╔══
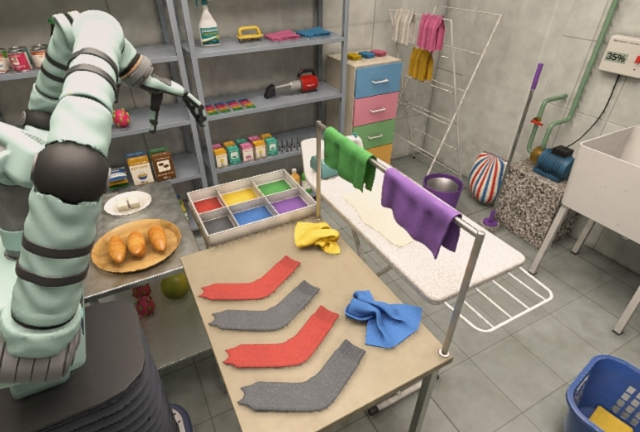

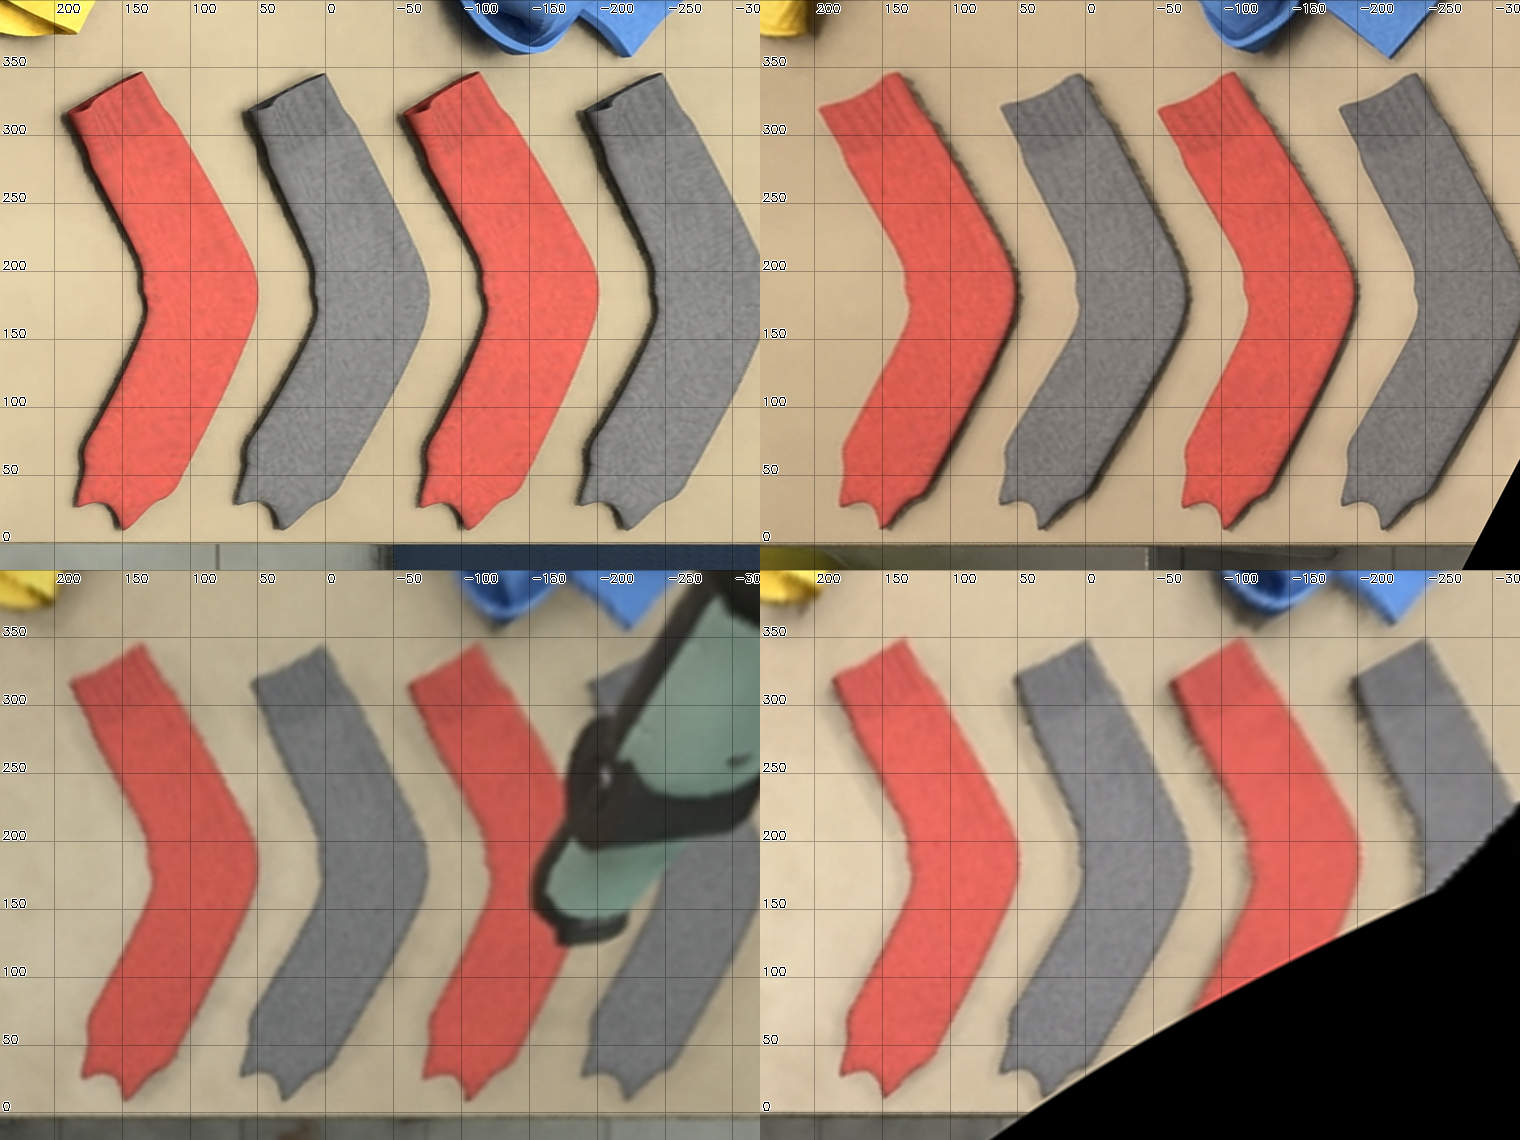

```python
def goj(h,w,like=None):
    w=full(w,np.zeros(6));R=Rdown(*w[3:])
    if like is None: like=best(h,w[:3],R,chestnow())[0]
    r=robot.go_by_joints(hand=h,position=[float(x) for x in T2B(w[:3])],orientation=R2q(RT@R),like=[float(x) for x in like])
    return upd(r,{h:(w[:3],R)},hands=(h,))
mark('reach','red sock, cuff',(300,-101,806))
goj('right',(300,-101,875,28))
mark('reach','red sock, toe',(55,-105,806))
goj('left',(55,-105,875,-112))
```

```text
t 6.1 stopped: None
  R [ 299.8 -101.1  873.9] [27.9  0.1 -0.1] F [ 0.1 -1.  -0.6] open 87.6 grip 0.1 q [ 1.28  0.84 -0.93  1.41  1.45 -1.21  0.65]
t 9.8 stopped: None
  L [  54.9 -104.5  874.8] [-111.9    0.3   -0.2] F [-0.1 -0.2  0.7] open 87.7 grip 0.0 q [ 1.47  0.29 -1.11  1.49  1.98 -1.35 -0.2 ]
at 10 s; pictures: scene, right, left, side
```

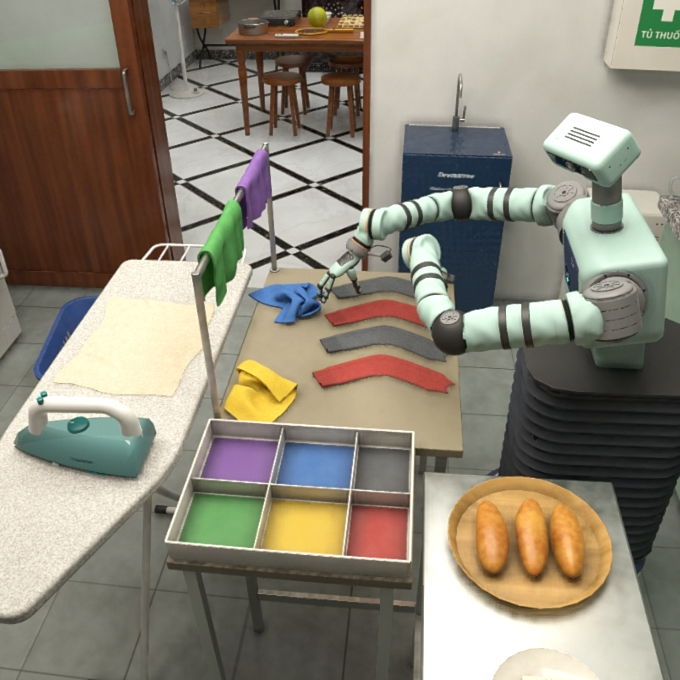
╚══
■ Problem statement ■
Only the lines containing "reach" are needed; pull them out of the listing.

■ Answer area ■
mark('reach','red sock, cuff',(300,-101,806))
mark('reach','red sock, toe',(55,-105,806))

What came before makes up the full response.